Myanmar Police Force chief Police Major General Zaw Win led the Myanmar side, with BGB director general Major General Azziz Ahmed heading the Bangladesh delegation.
The talks yielded an agreement to cooperation on nine areas, including the opening of several liaison offices. Both sides agreed to step up measures to combat the smuggling of methamphetamines and to share intelligence on armed groups operating in the area.
“This meeting is intended to get a win-win situation and to avoid a repeat of such kind of incidents in the future. It’s not about one side winning,” Police Brigadier General U Soe Myaing, from the police force’s transnational crime department, said after the meeting.
He said the border liaison offices would focus on terrorism and the trafficking of drugs, weapons and people.
“We have already built [liaison offices] on the borders with China, Thailand and Laos … we proposed it as a way of promoting border security," said Police Brigadier General Soe Myaing from trans-national boundary crime department.
At the meeting the Myanmar side agreed to share information concerning the activities of the Rohingya Solidarity Organization.
Since the killing of the Bangladeshi soldier, Myanmar officials have insisted that their troops only fired because they confused the BGB force with the RSO. The government says the insurgent group is responsible for several recent attacks along the border, including the murder of four Myanmar border police on May 18.
The Ministry of Home Affairs said in a statement after last week’s meeting that the Bangladesh side agreed to “look further into the matter” of the RSO. “The Bangladesh side informed that their government also stands firm not to allow any ... illegal armed groups to use their land,” it said.

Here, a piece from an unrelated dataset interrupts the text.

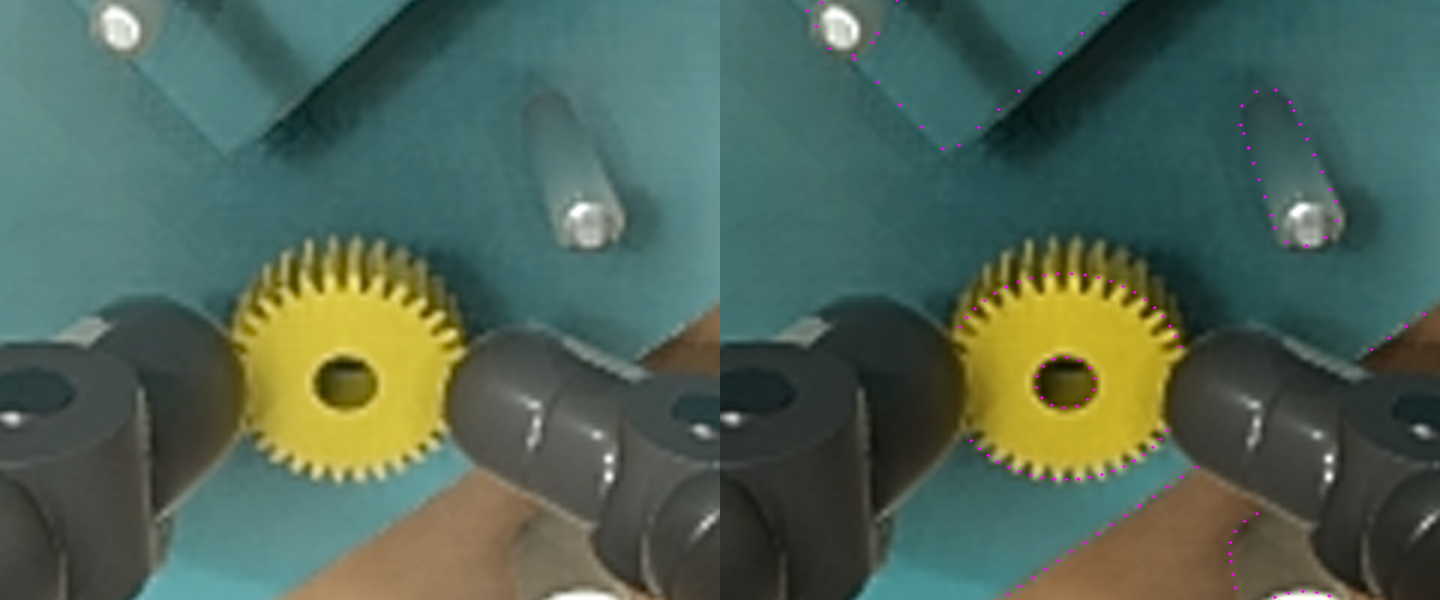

However, the allegations of RSO activity are controversial, as many experts on the region say the group has not had any real operational capacity since the 1990s. The Bangladesh embassy in Yangon told
The Myanmar Times last week that the BGB has found no evidence of RSO activity in the border area where the killing occurred.
Many groups within Myanmar, however, agree with the government’s assertions that the RSO is present. Representatives from the Arakan Liberation Party and the Myanmar Peace Center have told
The Myanmar Times that they have credible reports of RSO activity near the border area.
U Aung Win, a Muslim activist and community organiser based in Sittwe, said last week he believes the government is using the perceived RSO threat to increase military strength near Muslim communities in northern Rakhine State and isolate them further from the rest of the state.
While the RSO presence is difficult to confirm, most observers agree that crime is a growing problem on the border. The UNODC in Yangon has described smuggling along the Bangladesh border as a “serious and growing concern”, while Bangladeshi journalist Saiful Huq Omi said in a recent interview that criminal activity in the area is “getting to be huge”.
Though practical questions remain about how the two sides will implement their new agreements, Nicholas Farrelly, a research fellow from Australian National University who recently visited Bangladesh and writes regularly on Myanmar, said the discussions could be the launching point for long-term dialogue. He said such dialogue is necessary to avoid the escalation of tensions when disputes arise.
“The difficulty is that along the Bangladesh-Myanmar border there are likely to be flare-ups and skirmishes from time to time. None of Myanmar's borders are immune from such sporadic, low-level security crises,” Mr Farrelly said. “Myanmar and Bangladesh needn't be enemies but deliberate efforts will need to be made to build goodwill and trust in the long term.”